Any of Michael Hardcastle’s football books are prefect for early teens discovering books and the enjoyment they bring. Goal-getter from 2010 is the tale of Eddie who is promoted to his local school team when his older brother and best player in the school, Matthew, falls ill before a big match.

For older football fans, the best book I have read recently is ex-Manchester United and Republic of Ireland defender Paul McGrath’s brutally frank autobiography, Back from the Brink which charts his battles off the pitch following a tough upbringing in Ireland, to being thrust into the spotlight at Old Trafford.

  • BB: What advice would you give to aspiring footballers?

PJD: If we are talking about boys and girls who want to make it professionally then it takes a young life of total dedication. Only a fraction of those who start out in the academy system across all the professional clubs in the UK will ever make a career at the top level. Talent alone is not enough. Every young footballer who gets identified and invited to play within a professional academy has the talent, but application is just as important, and with the right coaching and nurturing you increase your odds. Never lose that sense of enjoyment you felt when you first started playing the game for fun because the pressure and the competition gets fierce the further you progress.

But you also have to be realistic and have a good support network around you for when that day might come when you are told you are not good enough and a contingency plan to explore other careers or further education opportunities.

  • BB: What advice would you give to aspiring writers?

PJD: Find your own writing voice. Different authors or genres will always flow in and out of fashion, depending on shifting tastes and fads, but if you are comfortable in your own writing skin that should translate into original, engaging content which people want to read.

  • BB: We think it's wonderful that proceeds from the book are being donated to the Trussell Trust. What decided you to do this?

PJD: I think we all have causes or charities that just make a connection with us or we feel strongly about. The Trussell Trust is a national foodbank charity in the UK, which helps set-up and run foodbanks right across the country. Without wanting to clamber onto a soapbox more than a million people used foodbanks in 2014 in a country with the sixth largest economy in the world. You have hard-working people and families not able to afford a basic staple like food so I wanted to raise awareness and hopefully some funds for that cause. The book launched a week before Christmas for a reason, because that time of year is traditionally when you come together with loved ones to celebrate and over-indulge, but the reality for a lot of people is radically different.

  • BB: We have to ask: how will Norwich City do this season?!

PJD: Ha. Better than last season when they were relegated! My growing string of incorrect match predictions this season should tell you I have not yet perfected the act of crystal-ball gazing. They recently changed manager, which usually triggers a positive response. At present they are just hovering on the fringes of the promotion race in the Championship in England as they look to get back to the Premier League at the first attempt. I would expect them to have enough quality in their squad to make the play-offs, but then it is about who is peaking at the right time, who is in form and who has the most luck.
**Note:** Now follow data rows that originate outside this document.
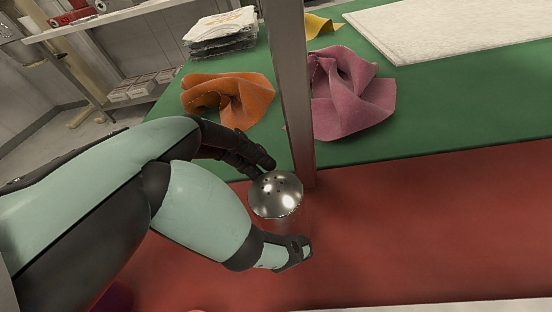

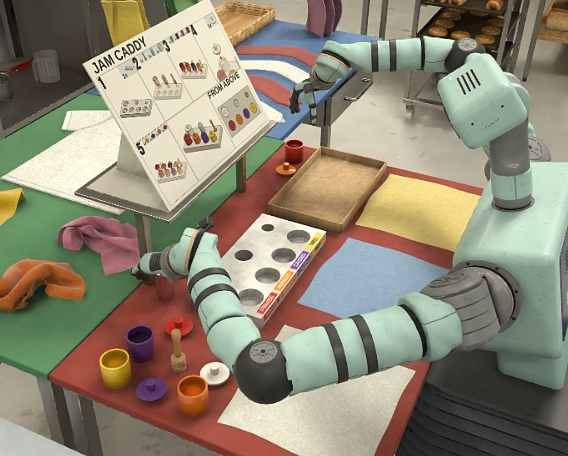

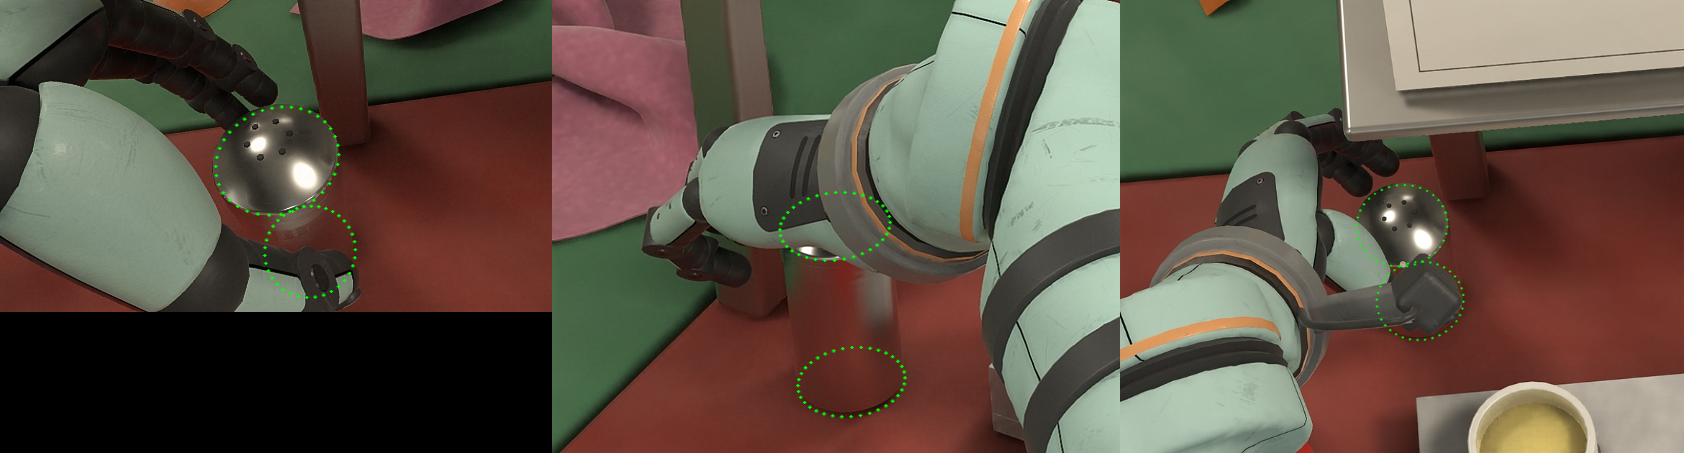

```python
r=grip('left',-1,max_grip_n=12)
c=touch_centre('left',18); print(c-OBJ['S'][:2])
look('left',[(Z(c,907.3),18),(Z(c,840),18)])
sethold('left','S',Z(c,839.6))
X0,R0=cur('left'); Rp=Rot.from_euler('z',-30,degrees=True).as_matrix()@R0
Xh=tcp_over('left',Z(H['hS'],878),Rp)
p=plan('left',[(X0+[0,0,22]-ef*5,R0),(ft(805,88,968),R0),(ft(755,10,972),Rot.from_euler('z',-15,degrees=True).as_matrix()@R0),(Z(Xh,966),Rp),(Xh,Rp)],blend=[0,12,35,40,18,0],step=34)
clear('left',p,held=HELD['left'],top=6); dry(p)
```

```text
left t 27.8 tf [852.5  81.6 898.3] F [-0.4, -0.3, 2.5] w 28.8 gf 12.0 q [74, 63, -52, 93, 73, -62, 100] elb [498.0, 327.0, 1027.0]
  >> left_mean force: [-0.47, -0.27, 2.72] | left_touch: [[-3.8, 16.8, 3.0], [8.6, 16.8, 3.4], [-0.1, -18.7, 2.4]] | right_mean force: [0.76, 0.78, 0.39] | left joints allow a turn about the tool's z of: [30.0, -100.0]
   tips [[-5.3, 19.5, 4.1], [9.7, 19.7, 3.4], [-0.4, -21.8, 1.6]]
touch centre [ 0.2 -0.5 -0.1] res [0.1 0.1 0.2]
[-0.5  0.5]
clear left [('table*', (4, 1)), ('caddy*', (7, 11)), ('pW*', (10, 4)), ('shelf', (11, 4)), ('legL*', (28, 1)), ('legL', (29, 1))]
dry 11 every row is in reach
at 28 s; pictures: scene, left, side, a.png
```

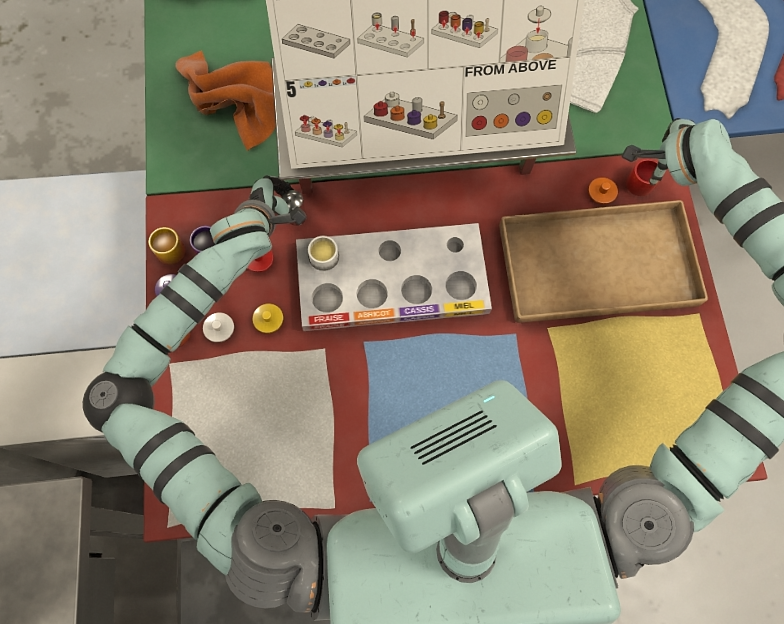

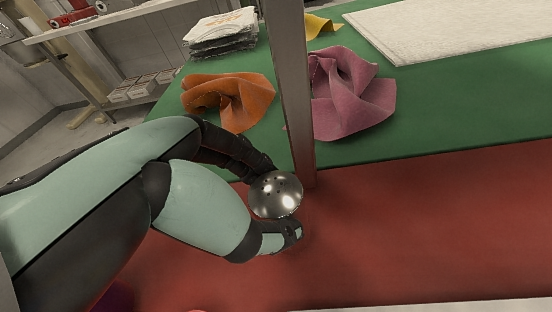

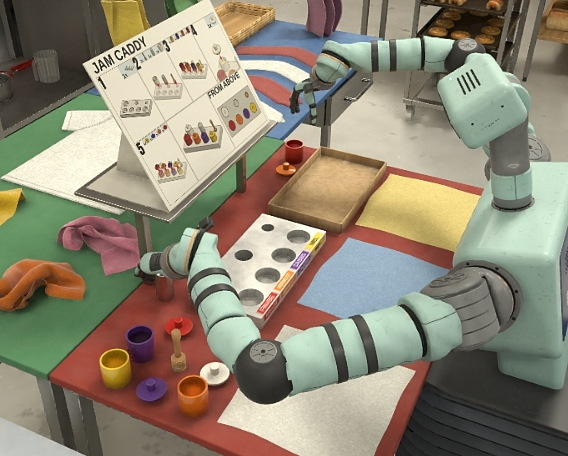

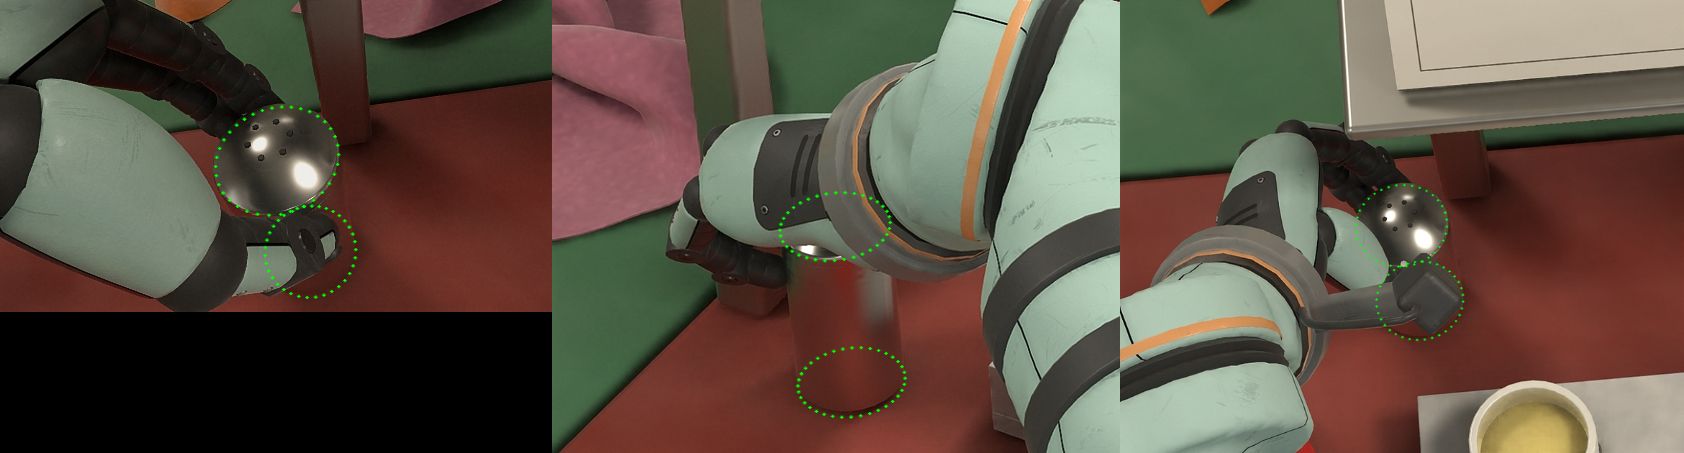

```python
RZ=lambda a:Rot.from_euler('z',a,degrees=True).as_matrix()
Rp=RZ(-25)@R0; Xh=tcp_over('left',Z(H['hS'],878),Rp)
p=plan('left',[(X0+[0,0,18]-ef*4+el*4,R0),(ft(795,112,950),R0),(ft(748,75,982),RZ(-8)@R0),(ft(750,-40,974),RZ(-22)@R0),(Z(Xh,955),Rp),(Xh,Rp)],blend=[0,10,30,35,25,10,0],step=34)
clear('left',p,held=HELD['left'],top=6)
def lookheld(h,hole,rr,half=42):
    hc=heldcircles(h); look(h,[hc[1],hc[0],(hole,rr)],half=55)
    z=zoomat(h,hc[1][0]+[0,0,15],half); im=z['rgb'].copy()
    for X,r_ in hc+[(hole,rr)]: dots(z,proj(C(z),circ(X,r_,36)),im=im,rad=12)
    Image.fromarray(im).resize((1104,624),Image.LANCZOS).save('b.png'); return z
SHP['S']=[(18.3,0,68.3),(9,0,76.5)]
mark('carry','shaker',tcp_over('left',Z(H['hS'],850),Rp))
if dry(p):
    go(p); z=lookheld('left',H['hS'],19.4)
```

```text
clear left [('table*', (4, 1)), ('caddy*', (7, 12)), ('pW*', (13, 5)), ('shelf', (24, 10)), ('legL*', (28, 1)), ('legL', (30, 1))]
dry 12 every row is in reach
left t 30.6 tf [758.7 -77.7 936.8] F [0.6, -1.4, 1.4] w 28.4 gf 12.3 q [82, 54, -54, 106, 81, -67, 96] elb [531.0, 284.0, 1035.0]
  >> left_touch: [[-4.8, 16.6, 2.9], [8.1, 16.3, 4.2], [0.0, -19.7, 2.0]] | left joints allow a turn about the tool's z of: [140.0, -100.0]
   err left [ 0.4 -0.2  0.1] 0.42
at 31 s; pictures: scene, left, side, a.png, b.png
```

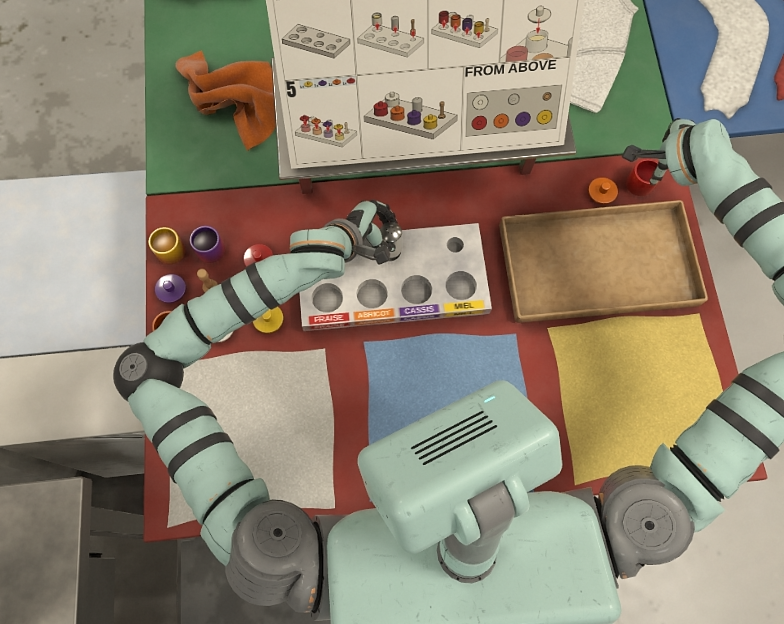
One thing you learn with covering Norwich City is that life is never dull.

  • BB: What's next for P J Davitt?

PJD: I mentioned it earlier but I want to try and publish the second book in the Dave Shaw series by the end of 2015. The initial feedback has been really positive. This whole process is completely new to me as One Shot at Glory is my first novel so I am really learning on the job - not just about writing a novel but everything that goes with it. For now, I am trying to get the message out there and market the novel to as wide an audience as possible.

  • BB: We wish you the best of luck, Paddy and thank you for taking the time to chat to us.